Tepat di hari kemerdekaan, pos komando (Posko) bantuan berdiri di depan Gereja Paroki Santo Martinus Nangaroro sebagai buah kepedulian tokoh nasional asal Nangaroro, Komjen Pol (Purn) Gories Mere, dan pengusaha Valens Daki-Soo (VDS).
Aksi kemanusiaan ini lahir dari percakapan singkat via telepon dan pesan instan sehari pascagempa.
"Om, kita perlu kasih perhatian untuk warga kita. Banyak yang susah," ucap Valens menyebut pesan awal yang ia kirimkan kepada Gories Mere pada Minggu malam (16/8/2026).
Jenderal Gories merespons cepat dan menanyakan langkah konkret yang harus diambil. "Lens, gimana pendapat Valens? Apa yang perlu dilakukan?" tanya Gories. Jawaban Valens lugas: menyalurkan bahan pokok secepat mungkin untuk menyambung asap dapur warga yang paling terdampak.
Hari berikutnya, 17 Agustus, gerakan belarasa itu langsung berdenyut di Nangaroro. Posko didirikan dengan merangkul segenap elemen lokal — mulai dari Camat Nangaroro Agustinus Egho Wea, Lurah Aleksius Jata bersama stafnya Linda dan Since Lori, hingga mantan Lurah Yosef Mosa. Semangat itu menular kepada kaum muda Nangaroro seperti Andi Dawi, Andi Abolla, Jois Mite dan Yemi Siga, yang bergerak menjadi relawan.
Kasih Persaudaraan
Menurut Valens, membantu warga yang paling terdampak di Nangaroro merupakan langkah awal. Mengapa? Karena mereka paling susah di depan mata dan ia ada bersama mereka. Bukan berarti tempat lain tidak penting, tapi langkah pertama dimulai dulu dengan yang terdekat.
"Yang pasti, menolong sesama yang menderita adalah panggilan nurani, kewajiban moral dan ekspresi kasih persaudaraan. Nah, memelihara kasih persaudaraan adalah motto episkopal Uskup Agung Ende Mgr. Paulus Budi Kleden. Itu mesti kita wujudkan dalam situasi sulit ini. Teman sejati hadir dalam duka, bukan hanya waktu pesta," ujar Valens, mantan frater SVD, yang sejak 2001 menjadi staf khusus Gories Mere.

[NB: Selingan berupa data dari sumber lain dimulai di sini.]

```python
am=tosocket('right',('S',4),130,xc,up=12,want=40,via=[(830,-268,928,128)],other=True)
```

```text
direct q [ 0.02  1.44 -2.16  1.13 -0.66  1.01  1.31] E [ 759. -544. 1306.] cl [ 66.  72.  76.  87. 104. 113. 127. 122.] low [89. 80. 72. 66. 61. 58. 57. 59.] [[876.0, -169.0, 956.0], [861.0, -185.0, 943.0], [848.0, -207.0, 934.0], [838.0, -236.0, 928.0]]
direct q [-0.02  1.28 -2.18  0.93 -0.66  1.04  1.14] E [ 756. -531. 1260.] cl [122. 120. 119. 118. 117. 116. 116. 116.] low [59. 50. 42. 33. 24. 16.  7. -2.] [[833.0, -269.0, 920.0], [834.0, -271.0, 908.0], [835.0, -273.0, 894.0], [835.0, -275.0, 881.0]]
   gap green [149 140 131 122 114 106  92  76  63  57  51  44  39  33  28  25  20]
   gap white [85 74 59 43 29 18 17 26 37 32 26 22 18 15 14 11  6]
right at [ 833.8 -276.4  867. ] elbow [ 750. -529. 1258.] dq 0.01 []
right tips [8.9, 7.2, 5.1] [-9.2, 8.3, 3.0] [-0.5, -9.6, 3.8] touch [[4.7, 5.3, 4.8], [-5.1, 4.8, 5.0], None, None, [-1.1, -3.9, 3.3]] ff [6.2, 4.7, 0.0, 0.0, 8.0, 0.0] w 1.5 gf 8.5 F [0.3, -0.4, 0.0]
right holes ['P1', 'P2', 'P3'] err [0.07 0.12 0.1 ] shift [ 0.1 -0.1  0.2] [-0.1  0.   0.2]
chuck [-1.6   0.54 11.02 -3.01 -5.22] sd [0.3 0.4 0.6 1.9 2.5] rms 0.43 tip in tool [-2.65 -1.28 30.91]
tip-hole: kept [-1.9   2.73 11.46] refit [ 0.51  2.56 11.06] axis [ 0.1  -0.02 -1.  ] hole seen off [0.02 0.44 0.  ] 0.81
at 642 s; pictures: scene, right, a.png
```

Ia mengaku mendapat banyak pesan Whatsapp dari para kerabat di luar Nangaroro bahkan di luar Kabupaten Nagekeo, agar mereka juga mendapat perhatian.
"Ya, kita pahami kesulitan mereka. Pak Gories infokan, beliau sedang koordinasi dengan teman-teman di Jakarta untuk tahap selanjutnya di tempat-tempat lain," kata Valens Daki-Soo yang juga sejak 1998 menjadi staf khusus Letjen TNI (Purn) Kiki Syahnakri, mantan Wakil KSAD yang kini Komisaris Utama Bank Artha Graha Internasional.
Ia melanjutkan, setelah sekian lama sering menyokong berbagai kegiatan sosial dan budaya dari berbagai daerah lain, kini saatnya menyentuh tanah kelahiran sendiri yang berada dalam keprihatinan.
"Ada komen kritis bahwa kami jangan hanya perhatikan warga di daerah sendiri. Ya, saya mengerti komen getir macam ini karena semua sedang dalam kesusahan. Saya perlu sampaikan, selama ini Pak Gories baik langsung maupun lewat saya sudah sering mendukung kegiatan sosial-budaya berbagai komunitas dari daerah-daerah NTT di Jakarta. Kali ini kita kasih perhatian kecil untuk daerah sendiri. Tentu, sambil upayakan untuk daerah lain," tutur Valens.
Camat Agustinus Egho Wea menyampaikan rasa terima kasih dan apresiasi.
"Atas nama warga saya sampaikan terima kasih banyak kepada Bapak Gories dan Pak VDS. Kami merasa sangat terbantu karena ini merupakan posko bantuan pertama di Kecamatan Nangaroro, di saat warga berada dalam kesulitan besar," ungkapnya.